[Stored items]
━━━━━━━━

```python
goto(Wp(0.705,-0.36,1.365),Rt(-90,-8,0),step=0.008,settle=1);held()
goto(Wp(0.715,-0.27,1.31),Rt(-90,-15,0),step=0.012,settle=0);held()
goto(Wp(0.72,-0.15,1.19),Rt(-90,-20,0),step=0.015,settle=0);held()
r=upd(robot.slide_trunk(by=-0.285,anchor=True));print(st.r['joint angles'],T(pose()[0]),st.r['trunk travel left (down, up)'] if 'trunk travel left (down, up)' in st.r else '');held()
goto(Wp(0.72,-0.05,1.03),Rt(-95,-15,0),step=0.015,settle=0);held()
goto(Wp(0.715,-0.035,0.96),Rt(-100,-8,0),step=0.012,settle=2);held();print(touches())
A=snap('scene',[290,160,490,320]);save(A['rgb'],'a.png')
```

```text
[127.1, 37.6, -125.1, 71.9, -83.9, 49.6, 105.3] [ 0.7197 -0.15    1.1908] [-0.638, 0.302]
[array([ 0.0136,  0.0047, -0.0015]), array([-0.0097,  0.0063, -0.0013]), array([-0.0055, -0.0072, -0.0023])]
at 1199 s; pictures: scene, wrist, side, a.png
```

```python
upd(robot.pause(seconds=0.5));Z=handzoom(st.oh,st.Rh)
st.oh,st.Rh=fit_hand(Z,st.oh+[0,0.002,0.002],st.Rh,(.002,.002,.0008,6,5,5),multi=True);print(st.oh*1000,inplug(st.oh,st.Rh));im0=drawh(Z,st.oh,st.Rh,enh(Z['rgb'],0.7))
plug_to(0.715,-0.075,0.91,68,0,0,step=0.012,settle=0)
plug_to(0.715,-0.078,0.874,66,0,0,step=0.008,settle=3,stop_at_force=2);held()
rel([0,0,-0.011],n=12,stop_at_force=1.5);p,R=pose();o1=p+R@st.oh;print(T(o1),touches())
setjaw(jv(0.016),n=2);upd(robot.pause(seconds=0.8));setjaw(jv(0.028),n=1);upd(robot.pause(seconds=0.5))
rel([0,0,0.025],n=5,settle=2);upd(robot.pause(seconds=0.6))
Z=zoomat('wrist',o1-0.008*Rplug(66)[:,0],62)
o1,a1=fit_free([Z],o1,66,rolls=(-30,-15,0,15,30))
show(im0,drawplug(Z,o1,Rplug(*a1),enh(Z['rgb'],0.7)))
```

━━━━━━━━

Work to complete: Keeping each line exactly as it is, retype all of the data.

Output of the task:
```python
goto(Wp(0.705,-0.36,1.365),Rt(-90,-8,0),step=0.008,settle=1);held()
goto(Wp(0.715,-0.27,1.31),Rt(-90,-15,0),step=0.012,settle=0);held()
goto(Wp(0.72,-0.15,1.19),Rt(-90,-20,0),step=0.015,settle=0);held()
r=upd(robot.slide_trunk(by=-0.285,anchor=True));print(st.r['joint angles'],T(pose()[0]),st.r['trunk travel left (down, up)'] if 'trunk travel left (down, up)' in st.r else '');held()
goto(Wp(0.72,-0.05,1.03),Rt(-95,-15,0),step=0.015,settle=0);held()
goto(Wp(0.715,-0.035,0.96),Rt(-100,-8,0),step=0.012,settle=2);held();print(touches())
A=snap('scene',[290,160,490,320]);save(A['rgb'],'a.png')
```

```text
[127.1, 37.6, -125.1, 71.9, -83.9, 49.6, 105.3] [ 0.7197 -0.15    1.1908] [-0.638, 0.302]
[array([ 0.0136,  0.0047, -0.0015]), array([-0.0097,  0.0063, -0.0013]), array([-0.0055, -0.0072, -0.0023])]
at 1199 s; pictures: scene, wrist, side, a.png
```

```python
upd(robot.pause(seconds=0.5));Z=handzoom(st.oh,st.Rh)
st.oh,st.Rh=fit_hand(Z,st.oh+[0,0.002,0.002],st.Rh,(.002,.002,.0008,6,5,5),multi=True);print(st.oh*1000,inplug(st.oh,st.Rh));im0=drawh(Z,st.oh,st.Rh,enh(Z['rgb'],0.7))
plug_to(0.715,-0.075,0.91,68,0,0,step=0.012,settle=0)
plug_to(0.715,-0.078,0.874,66,0,0,step=0.008,settle=3,stop_at_force=2);held()
rel([0,0,-0.011],n=12,stop_at_force=1.5);p,R=pose();o1=p+R@st.oh;print(T(o1),touches())
setjaw(jv(0.016),n=2);upd(robot.pause(seconds=0.8));setjaw(jv(0.028),n=1);upd(robot.pause(seconds=0.5))
rel([0,0,0.025],n=5,settle=2);upd(robot.pause(seconds=0.6))
Z=zoomat('wrist',o1-0.008*Rplug(66)[:,0],62)
o1,a1=fit_free([Z],o1,66,rolls=(-30,-15,0,15,30))
show(im0,drawplug(Z,o1,Rplug(*a1),enh(Z['rgb'],0.7)))
```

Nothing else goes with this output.